The Buckeye State has voted for the winner of 27 of the past 29 presidential elections, and it looks considerably more hospitable to Obama, partly because its economy is stronger than most states and because of support for the auto bailout opposed by Romney.
Obama leads Ohio by an average of 2.4 percentage points, according to RealClearPolitics.
"We laid out several routes to victory at the beginning of the campaign, and the bottom line is we have preserved all of the different map scenarios,'' said Obama campaign spokesman Ben LaBolt. "The only Kerry state they've been able to put on the table is Wisconsin."
But the president's cushion is precarious at best. States that he won overwhelmingly or comfortably four years ago, including Iowa, Colorado and Virginia, are neck and neck. What's more, some recent polls suggest states long seen as safe for Obama, including Pennsylvania and Michigan, are tightening to within a few percentage points.
"If you're an incumbent campaign you want to narrow this down to as few states as possible. But the map has expanded and not contracted. … The fact is every state we're talking about and playing in are states that he won. They're not on our side of the 50-yard line in any state," said Romney political director Rich Beeson, suggesting Obama should be anxious about how close the race is in Ohio.
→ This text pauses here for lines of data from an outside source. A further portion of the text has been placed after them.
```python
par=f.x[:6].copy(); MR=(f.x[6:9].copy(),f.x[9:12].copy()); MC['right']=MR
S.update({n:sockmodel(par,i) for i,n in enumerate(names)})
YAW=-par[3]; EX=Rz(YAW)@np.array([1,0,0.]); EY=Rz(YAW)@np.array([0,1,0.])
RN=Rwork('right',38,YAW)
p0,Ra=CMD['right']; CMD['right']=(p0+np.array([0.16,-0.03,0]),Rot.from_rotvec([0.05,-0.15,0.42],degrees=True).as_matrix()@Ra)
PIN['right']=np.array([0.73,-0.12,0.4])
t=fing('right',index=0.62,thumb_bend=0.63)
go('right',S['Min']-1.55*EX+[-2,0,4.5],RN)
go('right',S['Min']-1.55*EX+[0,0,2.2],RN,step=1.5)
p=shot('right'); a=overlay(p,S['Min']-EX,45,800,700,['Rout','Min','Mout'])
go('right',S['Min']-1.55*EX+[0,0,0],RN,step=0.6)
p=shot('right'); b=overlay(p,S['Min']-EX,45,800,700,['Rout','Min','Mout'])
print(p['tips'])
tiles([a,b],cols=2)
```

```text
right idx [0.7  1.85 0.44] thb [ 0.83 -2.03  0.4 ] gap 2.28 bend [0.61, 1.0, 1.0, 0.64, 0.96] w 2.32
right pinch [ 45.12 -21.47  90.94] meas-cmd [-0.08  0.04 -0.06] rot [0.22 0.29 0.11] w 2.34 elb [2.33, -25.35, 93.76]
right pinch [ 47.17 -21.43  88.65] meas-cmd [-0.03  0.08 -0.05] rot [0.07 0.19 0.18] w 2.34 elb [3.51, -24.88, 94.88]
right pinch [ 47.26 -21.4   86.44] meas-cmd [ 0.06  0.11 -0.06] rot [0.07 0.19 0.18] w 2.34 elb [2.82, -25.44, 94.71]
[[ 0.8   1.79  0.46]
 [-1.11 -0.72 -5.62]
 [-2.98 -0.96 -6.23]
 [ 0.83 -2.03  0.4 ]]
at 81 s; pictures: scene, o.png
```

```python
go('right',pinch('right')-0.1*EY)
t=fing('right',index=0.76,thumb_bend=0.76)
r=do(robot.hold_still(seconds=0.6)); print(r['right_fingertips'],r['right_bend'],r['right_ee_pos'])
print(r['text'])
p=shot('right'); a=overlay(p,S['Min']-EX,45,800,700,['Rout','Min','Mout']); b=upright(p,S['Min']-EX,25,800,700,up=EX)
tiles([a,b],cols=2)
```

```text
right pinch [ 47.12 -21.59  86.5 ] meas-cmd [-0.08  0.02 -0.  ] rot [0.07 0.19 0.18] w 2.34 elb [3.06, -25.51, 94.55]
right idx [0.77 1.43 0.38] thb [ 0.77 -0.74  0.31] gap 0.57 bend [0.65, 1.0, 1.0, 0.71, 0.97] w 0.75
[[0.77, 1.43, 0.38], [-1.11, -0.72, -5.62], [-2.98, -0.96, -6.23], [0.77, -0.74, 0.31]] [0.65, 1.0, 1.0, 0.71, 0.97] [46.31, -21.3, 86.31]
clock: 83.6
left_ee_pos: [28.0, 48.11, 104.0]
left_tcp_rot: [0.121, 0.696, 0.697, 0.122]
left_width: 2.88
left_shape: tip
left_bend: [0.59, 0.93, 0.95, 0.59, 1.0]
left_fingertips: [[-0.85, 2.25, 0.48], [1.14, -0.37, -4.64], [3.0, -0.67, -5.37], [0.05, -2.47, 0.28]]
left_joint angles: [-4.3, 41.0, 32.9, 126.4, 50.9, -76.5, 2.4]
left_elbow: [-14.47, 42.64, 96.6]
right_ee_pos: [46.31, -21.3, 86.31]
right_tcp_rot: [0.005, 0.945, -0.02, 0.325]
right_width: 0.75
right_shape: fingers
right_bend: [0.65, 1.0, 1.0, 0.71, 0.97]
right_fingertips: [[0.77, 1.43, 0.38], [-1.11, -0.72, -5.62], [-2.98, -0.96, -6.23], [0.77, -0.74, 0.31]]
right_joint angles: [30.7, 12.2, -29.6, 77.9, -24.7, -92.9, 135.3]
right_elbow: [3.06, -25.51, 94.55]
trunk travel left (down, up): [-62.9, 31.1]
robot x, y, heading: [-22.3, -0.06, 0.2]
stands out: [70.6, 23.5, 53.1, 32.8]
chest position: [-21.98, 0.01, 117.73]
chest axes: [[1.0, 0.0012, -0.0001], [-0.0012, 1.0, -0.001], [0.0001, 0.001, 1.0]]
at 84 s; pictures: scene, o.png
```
"If we were to win Florida, Virginia, North Carolina and Ohio, they have to run the table on the rest of those states. So Ohio becomes their last stand," he said.
Too close to call
Just a month ago, before that first debate, analysts were speculating about whether Romney's loss would be big enough to drag down Republican candidates across the country. Not anymore. Virtually every battleground state looks like it could go either way, based on the average of recent polls. If Romney wins the states where the RealClearPolitics average shows him narrowly ahead or tied, the result would be 271 electoral votes for Obama and 267 for Romney.
There is another scenario nobody wants to see happen: 269 electoral votes for Obama and 269 for Romney.
It's not entirely far-fetched. If Obama wins all the states Kerry won in 2004 and then only adds New Mexico and Ohio, it's a tied election.
In that case, Romney is likely the next president, because the newly elected U.S. House would pick the winner, with all 50 state delegations casting a single vote each. Most analysts expect the GOP to maintain a strong majority in the House.